Quand on étudie le rapport présenté par la Mission parlementaire sur le voile intégral et les différentes auditions, on fait une surprenante découverte dont je voudrais vous faire part, amis blogueurs.

Cela d’autant plus qu’une loi d’interdiction est toujours à l’ordre du jour.

 

La Mission indique que « le principe de laïcité est en lisière du débat ». Il s’agit d’un « principe moteur dans la construction de notre vivre-ensemble » Il « oblige l’Etat mais aussi les citoyens ».

André Rossinot, maire de Nancy, auteur d’un précédent rapport est cité : « la laïcité est d’abord un idéal avant d’être une norme juridique ». Cela permet à la Mission d’effectuer une distinction.

En effet, reconnaît-elle, à « l’unanimité des professeurs de droit auditionnés » ont affirmé que « le port du voile intégral dans l’espace public n’est pas, en soi, une atteinte au principe de laïcité juridiquement parlant ».

 

Cette formulation alambiquée, permet de dégager de la laïcité juridique non mise en cause par le port du voile intégral (les « individus sont libres de manifester leurs convictions religieuses ou spirituelles à partir du moment où ils respectent autrui ainsi que l’ordre public »),  une autre laïcité, « la laïcité au sens philosophique du terme », « l’esprit du principe de laïcité » qui serait, selon la Mission, « manifestement malmené ».
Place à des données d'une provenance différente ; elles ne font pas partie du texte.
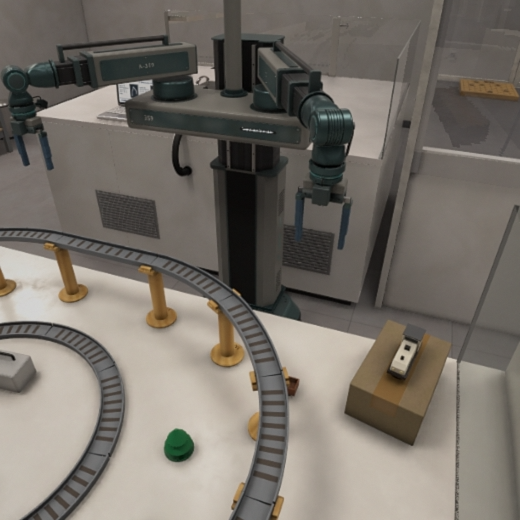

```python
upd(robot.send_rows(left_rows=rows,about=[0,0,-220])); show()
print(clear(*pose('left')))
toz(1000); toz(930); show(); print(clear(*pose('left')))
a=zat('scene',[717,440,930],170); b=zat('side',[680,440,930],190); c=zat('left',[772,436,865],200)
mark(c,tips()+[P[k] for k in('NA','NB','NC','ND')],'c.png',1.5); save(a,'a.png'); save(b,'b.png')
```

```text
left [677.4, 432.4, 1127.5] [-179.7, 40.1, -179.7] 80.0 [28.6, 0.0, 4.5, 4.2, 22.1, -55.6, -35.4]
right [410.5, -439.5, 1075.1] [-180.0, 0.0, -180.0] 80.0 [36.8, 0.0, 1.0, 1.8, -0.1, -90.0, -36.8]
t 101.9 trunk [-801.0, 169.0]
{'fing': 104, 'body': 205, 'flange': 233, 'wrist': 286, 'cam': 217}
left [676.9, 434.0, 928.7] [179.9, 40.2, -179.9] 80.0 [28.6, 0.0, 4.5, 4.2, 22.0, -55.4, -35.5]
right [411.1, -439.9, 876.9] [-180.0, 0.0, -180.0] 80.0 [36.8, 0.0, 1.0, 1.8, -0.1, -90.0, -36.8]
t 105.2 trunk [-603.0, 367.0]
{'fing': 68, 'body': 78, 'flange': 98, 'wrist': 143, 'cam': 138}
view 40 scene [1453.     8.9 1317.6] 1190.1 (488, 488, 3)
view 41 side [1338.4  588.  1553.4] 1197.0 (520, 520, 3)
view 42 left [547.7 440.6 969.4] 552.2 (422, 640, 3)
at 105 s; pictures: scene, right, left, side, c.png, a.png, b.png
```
Car la Mission interprète la laïcité avant tout comme « la neutralité de l’espace public » alors qu’elle est aussi la séparation, la liberté de conscience et l’égalité entre citoyens.

 

Cependant, pour promouvoir son point de vue, la Mission dite « d’information » ne cite que les personnes auditionnées qui ont défendu l’interdiction, sans rien rapporter des auditions de représentants d’associations laïques importantes et de personnalités qui ont soutenu la position inverse.  

 

Ce choix partial est d’autant plus significatif qu’une parlementaire de la Mission, Sandrine Mazetier a déclaré lors d’une audition : « Je trouve intéressant que les associations laïques  aient des approches aussi claires et aussi divergentes sur [la] question » du voile intégral.

 

 

Mais la Mission fait silence sur ces divergences et, à lire le rapport, on peut croire qu’un point de vue unanime s’est dégagé.

Il est d’ailleurs intéressant de constater qu’à part le Grand Orient, les associations laïques pour l’interdictions sont récentes :

à une exception près, elles ont été créées après 1989 et donc dans l’optique d’un conflit entre la laïcité et un certain islam. Elles ont d’ailleurs relativement peu de membres chacune, mais leur nombre peut faire illusion.

Les associations laïques « historiques », quantitativement nettement plus importantes  refusent une interdiction faite au nom de la laïcité.

 

Les citations faites par la Mission pour affirmer que la « laïcité philosophique » est « malmenée » sont parfois vagues : « L’interdiction du port du voile intégral (…) doit être prononcée au nom de notre ordre public laïc (sic), qui garantit les libertés individuelles et préserve les opinions d’autrui » déclare Hubert Sage[1]

Elles connotent une conception de la laïcité « exception française » et une interprétation à la rigueur de la loi de 1905.

« C’est notre République, notre Etat de droit, notre laïcité qui se trouvent attaqués. Or le principe de laïcité est inscrit dans la Constitution (…). Nous devons être fiers de ce principe de laïcité qui est propre à la France », affirme Yvette Roudy, ancienne ministre socialiste, tandis que le journaliste[2] Antoine Sfeir renchérit : « la loi de 1905 est parfaitement claire et sépare de façon tranchée, la sphère publique et la sphère privée », tout en indiquant que la laïcité « doit être généreuse, ouverte, partagée. »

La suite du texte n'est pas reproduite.